A pilgrimage to visit America: a time in Boston



Boston is filled with places that nudge you into, “I read something about that, I wish I could remember what!”

My wife and I have had our share of first time visitors to America. To our on-going surprise, so many want to see Niagara Falls. Awesome, but equally so for the sales ability in tourism offices. Go Boston.

We spent some days there last week. Annelie had never been to Boston as a matter of circumstances; it was the last great American city that we had not visited together. As usual, she read up on things prior to a visit; this time it became for both of us a pilgrimage to understand America afresh.

So much to learn, and so much unanticipated. Our hotel was across from Faneuil Hall, the scene of some of the memorial meetings leading up to the American Revolution. That I knew, “Faneuil” I did not. My multilingual wife simply proceeded to wonder if it harkening back to the Huguenots. I had thought of that persecuted people coming to the colonies in the Carolinas, but possibly here was another reminder of the so-many who had suffered for their faith and had prospered in America.

I have visited forty-three countries now, but I will say that breakfast in our hotel was unique. In part, it was pure joy: all those high school student groups on their senior day trip.  Tall teacher in the front of them, big teacher in the rear of them, quick teacher in the middle of it all. Give them a pay raise, folks! It was beautiful as they surged along the Freedom Trail. 

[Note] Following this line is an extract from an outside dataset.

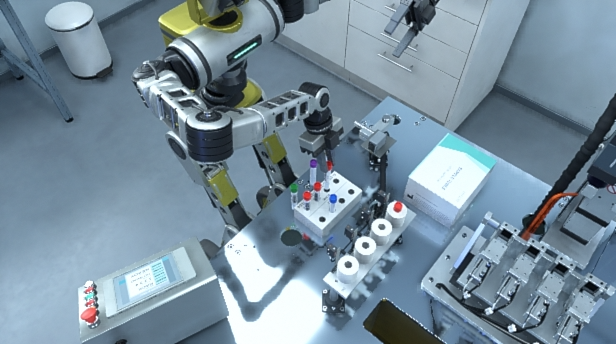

Equally marvelous were all those college kids going helter-skelter, backpacks swung, earphones ringing, and never missing a punch on their twitters. We took a bus tour and the guide remarked there were a hundred and fifty colleges and universities in the city; a full share of these must have flowed passed as we drank a second cup of coffee. It was like seeing the United Nations dumped out, an overflowing river of college students from every part of the globe. And then there were those eating breakfast close to us. I think there were a couple of different languages going every morning. Our favorite was the obvious joy of the Japanese parents who must have come over to be at their daughter’s graduation. 

Amid that frenzy, the breakfasting was splendid. We were not seeing some New World Order emerging, but rather I think we were observing that process by which some day there will be a more agreeable world.